KAITOはそう言ってかわいらしいピンク色のリボンと白い包装紙で丁寧にラッピングされたクッキーの箱を私の手に置いた。
そう言えば、今日はホワイトデーだったか
しかし、一つだけ言いたい、なぜ中身を先に言う。
私はプレゼントには驚いたし嬉しかったが、中身に関する好奇心は通常の3分の1くらいだ。

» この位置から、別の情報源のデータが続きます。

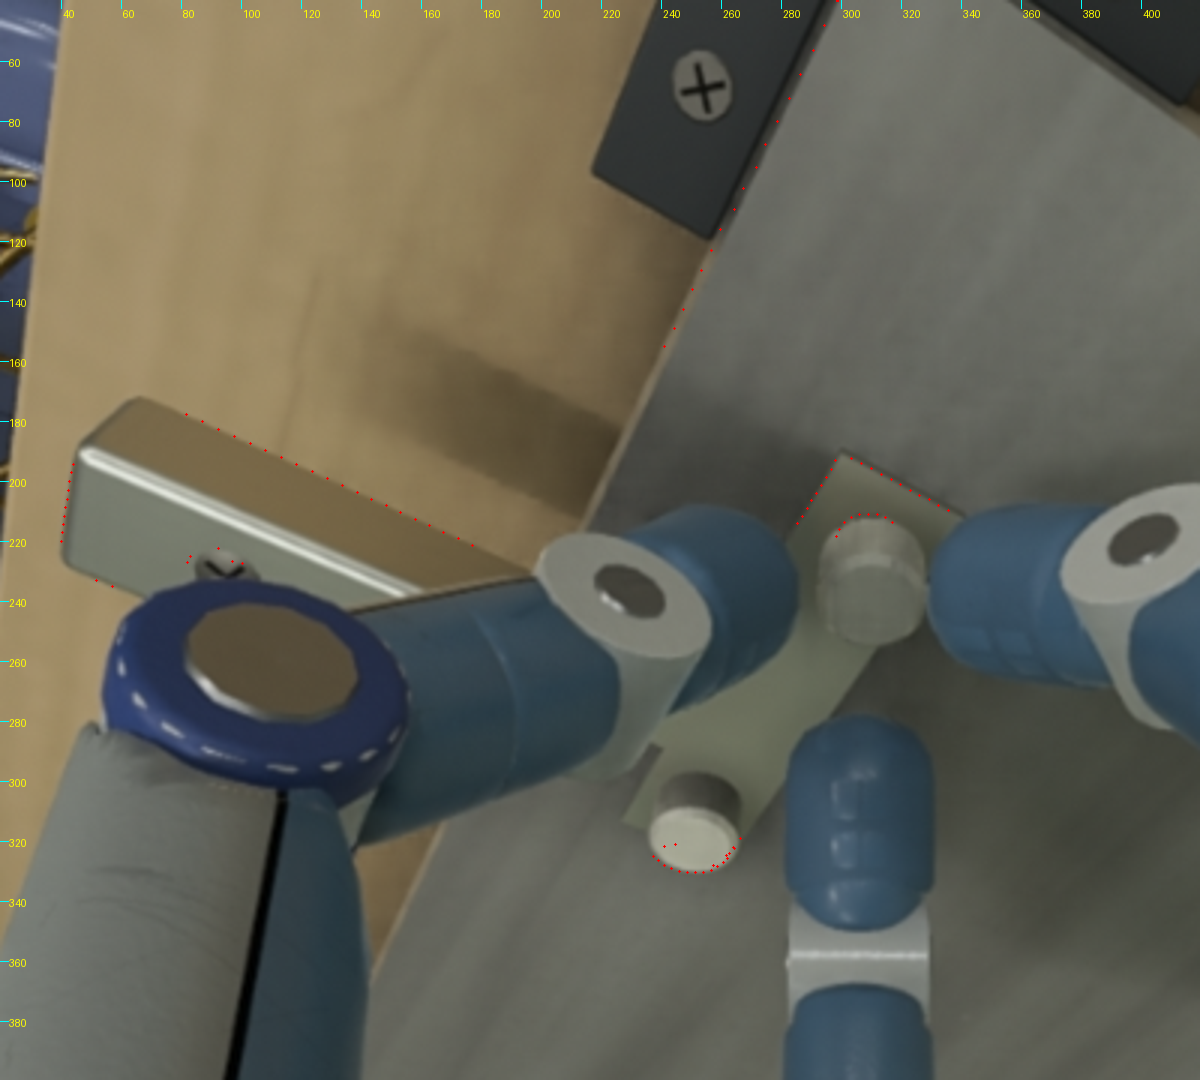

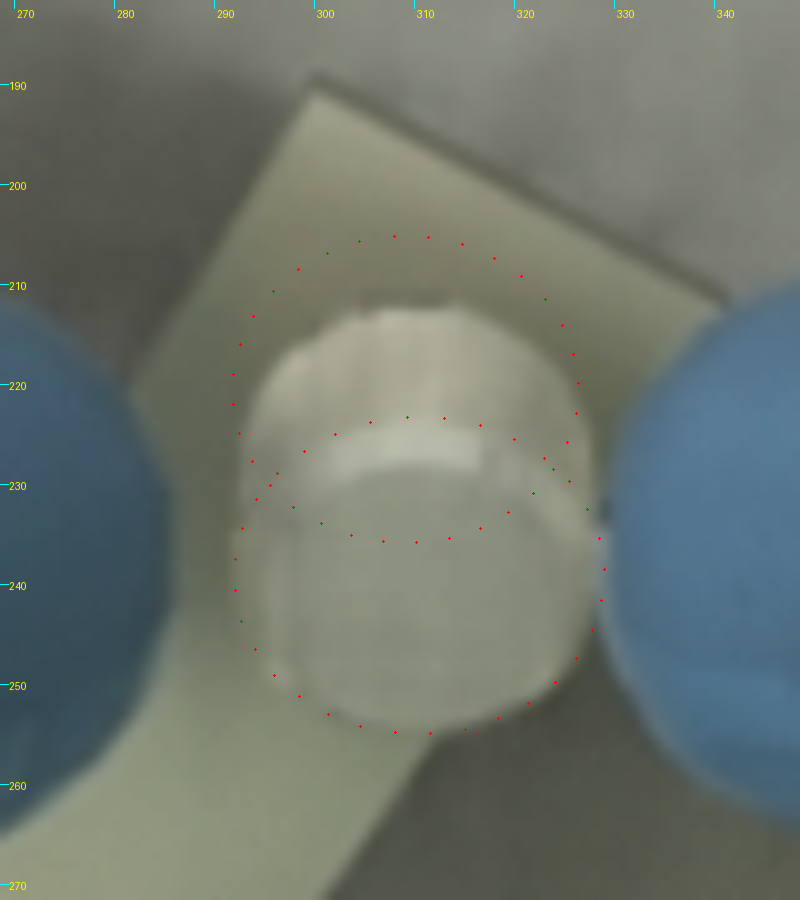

この1は、クッキーの種類や形はどのようなものかという期待である。
…できれば、チョコチップがいい。
まあ、そんなことはさておき…
「どうして私にくれるの?だって…」
”先月、なにもあげなかったのに”
私は、確か先月この人になにも渡さなかったはずだ。
”私は…”
うん、私は渡していないのだ。
たしか、先月にも同じように彼が来て、”はい、バレンタインのプレゼントだよ”と言って私にこれまた綺麗なピンク色のリボンに白い大きい包装紙のラッピングを受け取った。
…彼はこのラッピングが好きなのだろうか?
ちなみに私は緑色が好きなのだけれど。
その時の中身は白いマフラーだった。あと少しで冬も終わるというのに。
なんでも、バレンタインには男が好きな女に一番大切なものをプレゼントするものなんだと。
彼がくれたマフラーは彼のものと色違いだった。
「だって、あげたかったんだ。その…迷惑だったかな?」
目の前の男は平常の5倍へたれオーラを纏いこちらを子犬のような目で見てくる。
「全然。むしろ嬉しいよ、ありがとう。でも、どうして私にくれるの?」
「え?だって、ホワイトデーは男の人が好きな女の人にクッキーをあげる日でしょ。
その…/////だから、僕はどうしても君にあげたかったんだ。」
…それはバレンタインのお礼にだけれどね。
まあ先月の件でそんな気はしていたけど、いざ面と向かって言われると気恥ずかしい。
急にこのへたれ加減がまたかわいらしく見えてくるから不思議だ。
「そう…、言ってくれるのは嬉しいけど…私。」
「分かってる、急にごめんね。僕は我慢だけが取り柄だから、気長に待つよ。」
それじゃあ、と言って彼はあっさりと踵を返した。
てっきり家に上がるものかと思ったが、それはないかとすぐ気がついた。
1、2歩進んでKAITOはこちらを振り返った。
ドキリ
急に彼と目が合うものだから少し動揺してしまった。
「ミク、そのマフラー似合っているよ。気に入ってくれて良かった。」
そう言って再び踵を返し、今度こそ振り返ることなく彼の姿はフェードアウトした。
「…私、気付かなかったな。いつの間に巻いたんだろう。」
まだ肌寒いから…なのかもしれないが、私は家の中でもマフラーを巻いていたのだ。
私は自分でも気付かないうちにこのマフラーをかなり気に入っていたようだ。
”気付かないうちに私は…を……”
【小説】ホワイトマフラーデイ
コラボに投稿していた作品。
お題は「ホワイトデー」を使いました。
ミクの語りがあり得ないくらい堅い…。
プレゼントについてはノータッチで。
なんでKAITOはホワイトデーにクッキーを渡すんでしょうね。もらってないのに。
このミクはクール&デレで、本人も気付かないうちにKAITOのくれたマフラーを巻いて微笑んでいたんだと思います。
そして、来年のバレンタインにはきっとあげるんでしょう。
てか、その日までには付き合うはず。
白にしたのは、ミクは青を巻くより、白の方が似合うかなと勝手に考えた結果です。